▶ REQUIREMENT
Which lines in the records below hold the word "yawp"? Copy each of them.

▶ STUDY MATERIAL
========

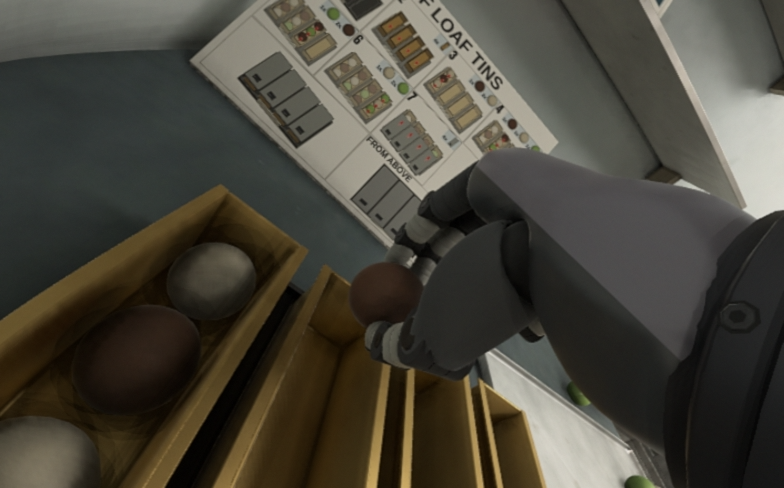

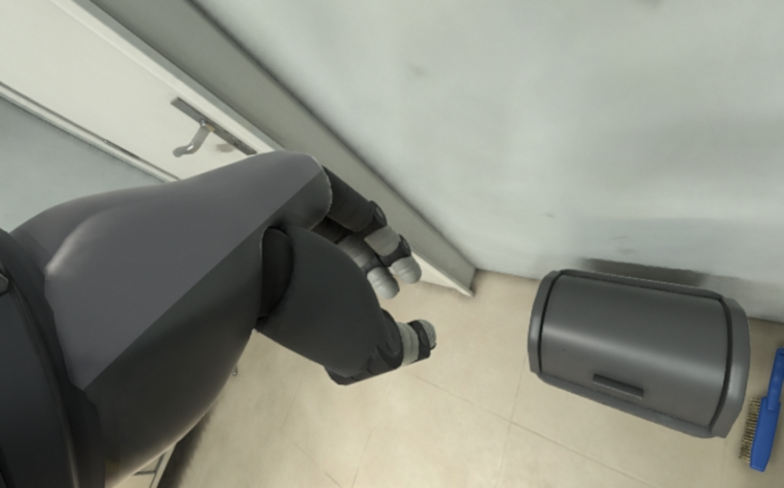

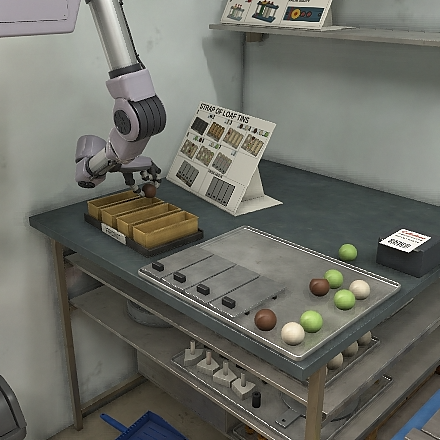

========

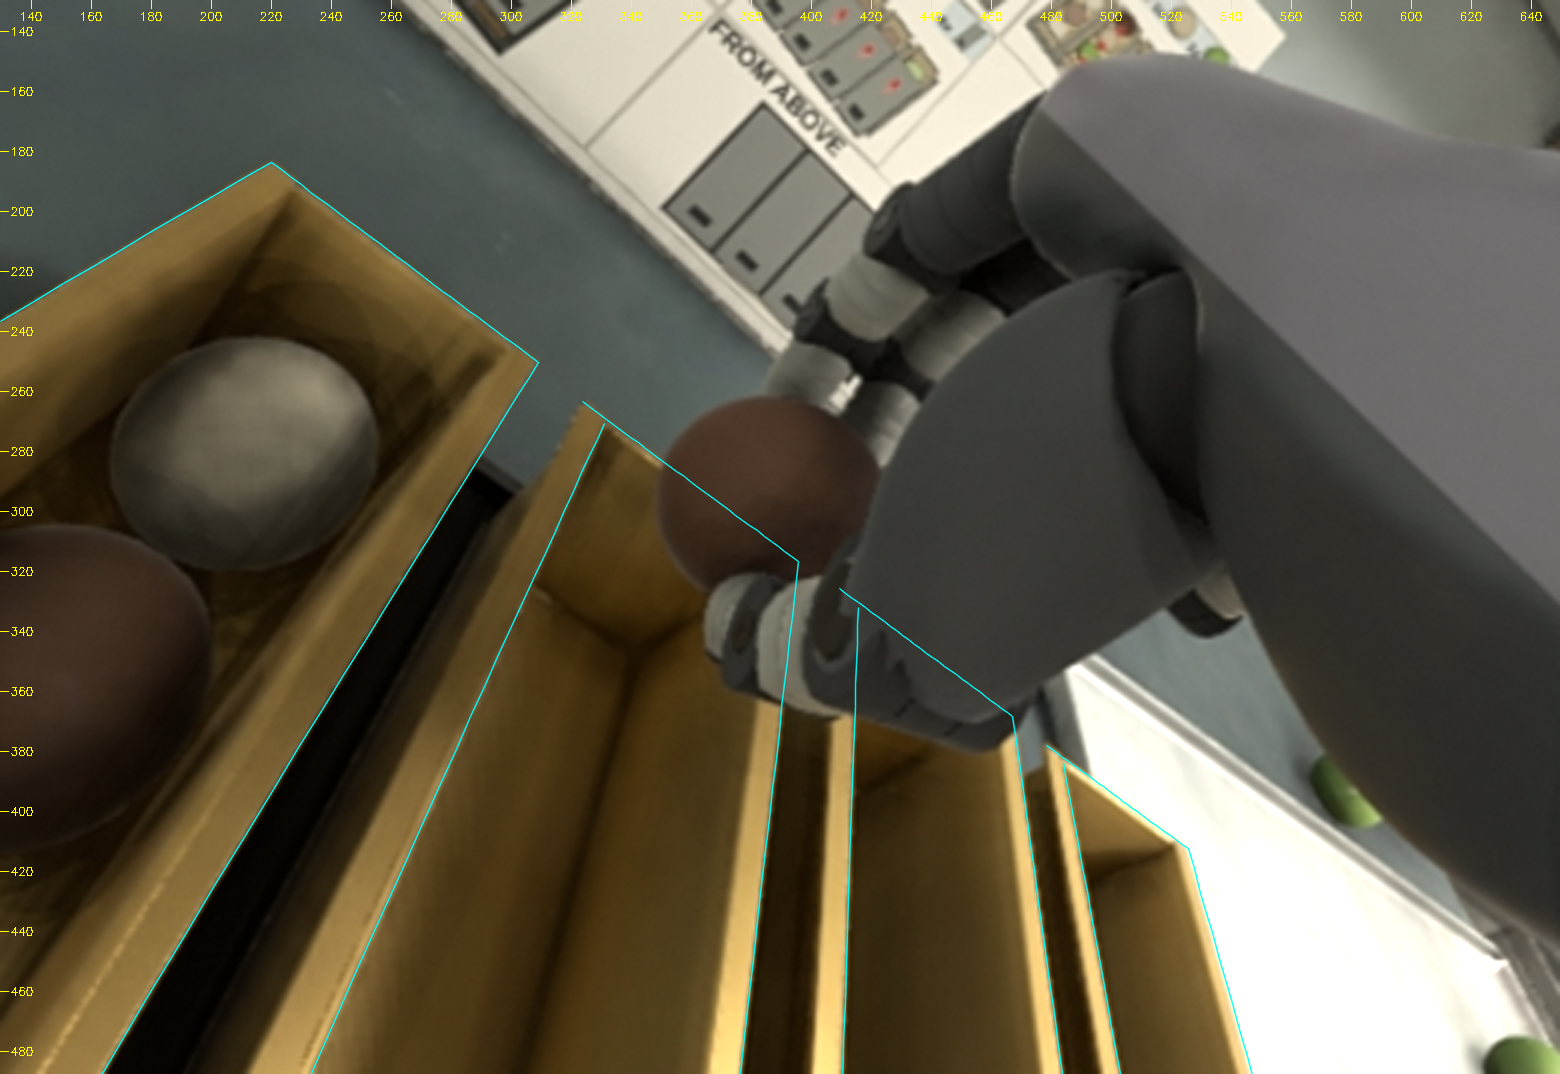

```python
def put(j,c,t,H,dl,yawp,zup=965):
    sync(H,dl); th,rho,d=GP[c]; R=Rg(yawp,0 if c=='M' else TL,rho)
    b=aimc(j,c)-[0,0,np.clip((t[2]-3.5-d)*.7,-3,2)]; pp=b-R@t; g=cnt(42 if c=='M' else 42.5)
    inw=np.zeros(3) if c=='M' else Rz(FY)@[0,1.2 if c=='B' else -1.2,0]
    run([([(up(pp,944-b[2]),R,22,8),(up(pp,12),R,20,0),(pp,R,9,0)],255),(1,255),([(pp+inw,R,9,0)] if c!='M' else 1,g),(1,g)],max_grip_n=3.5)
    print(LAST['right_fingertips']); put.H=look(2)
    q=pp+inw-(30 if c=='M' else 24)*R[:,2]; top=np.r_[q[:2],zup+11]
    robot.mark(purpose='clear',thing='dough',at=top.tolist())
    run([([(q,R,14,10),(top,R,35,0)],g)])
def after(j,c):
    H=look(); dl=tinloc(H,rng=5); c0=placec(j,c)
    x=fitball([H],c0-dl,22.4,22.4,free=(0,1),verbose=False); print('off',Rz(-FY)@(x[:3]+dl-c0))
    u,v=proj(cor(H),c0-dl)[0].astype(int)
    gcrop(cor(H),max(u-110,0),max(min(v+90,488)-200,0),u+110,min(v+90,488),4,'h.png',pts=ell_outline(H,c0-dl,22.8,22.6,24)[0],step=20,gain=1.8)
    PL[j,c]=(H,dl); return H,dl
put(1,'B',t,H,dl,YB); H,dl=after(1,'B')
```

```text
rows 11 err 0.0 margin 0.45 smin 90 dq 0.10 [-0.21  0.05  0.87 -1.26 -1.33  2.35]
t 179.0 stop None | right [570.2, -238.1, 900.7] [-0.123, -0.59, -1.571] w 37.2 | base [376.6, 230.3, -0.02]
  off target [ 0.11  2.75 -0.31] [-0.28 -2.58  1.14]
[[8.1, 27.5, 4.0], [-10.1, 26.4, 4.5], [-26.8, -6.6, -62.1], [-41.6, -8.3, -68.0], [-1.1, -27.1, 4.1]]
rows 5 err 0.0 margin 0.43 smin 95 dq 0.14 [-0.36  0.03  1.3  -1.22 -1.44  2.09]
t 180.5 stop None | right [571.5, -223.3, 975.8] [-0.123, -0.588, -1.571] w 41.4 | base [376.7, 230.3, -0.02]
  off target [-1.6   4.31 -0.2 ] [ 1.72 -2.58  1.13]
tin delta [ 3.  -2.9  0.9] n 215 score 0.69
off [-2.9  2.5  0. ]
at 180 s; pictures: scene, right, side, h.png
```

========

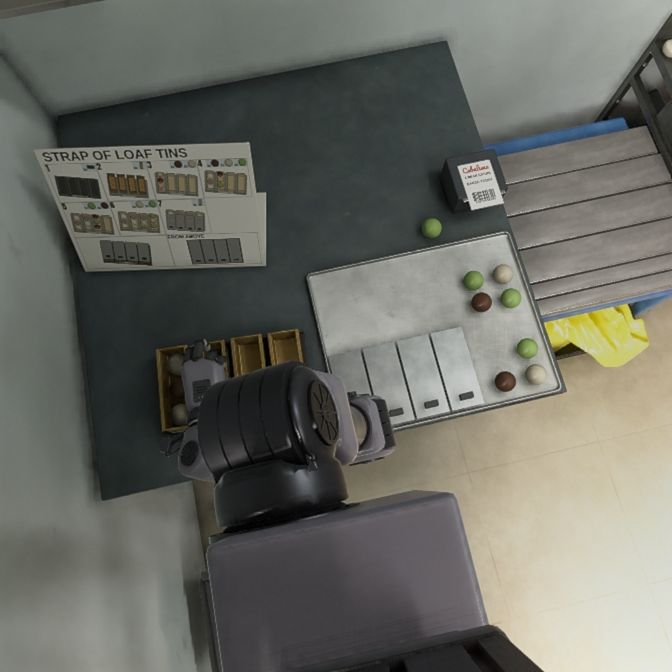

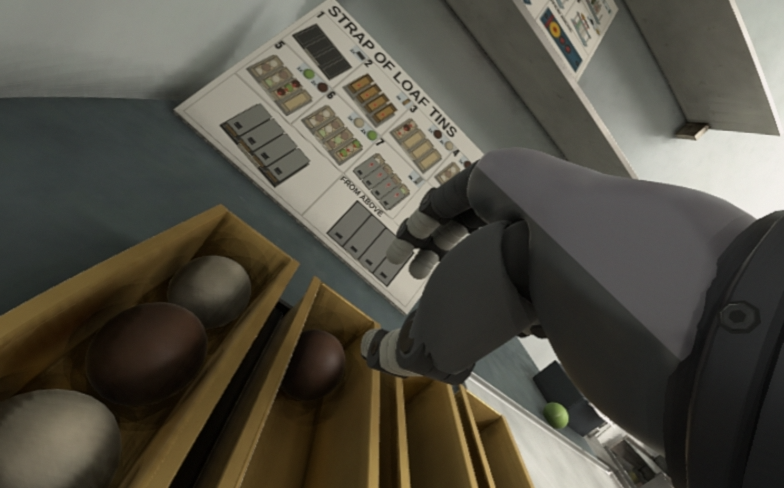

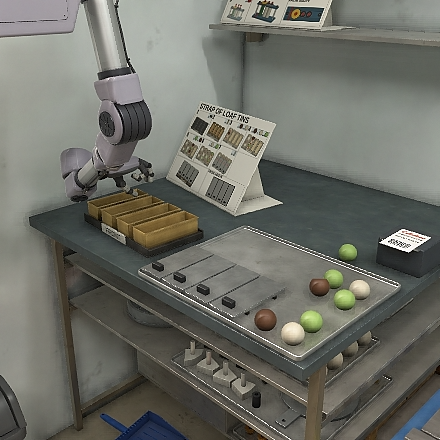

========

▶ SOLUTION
def put(j,c,t,H,dl,yawp,zup=965):
    sync(H,dl); th,rho,d=GP[c]; R=Rg(yawp,0 if c=='M' else TL,rho)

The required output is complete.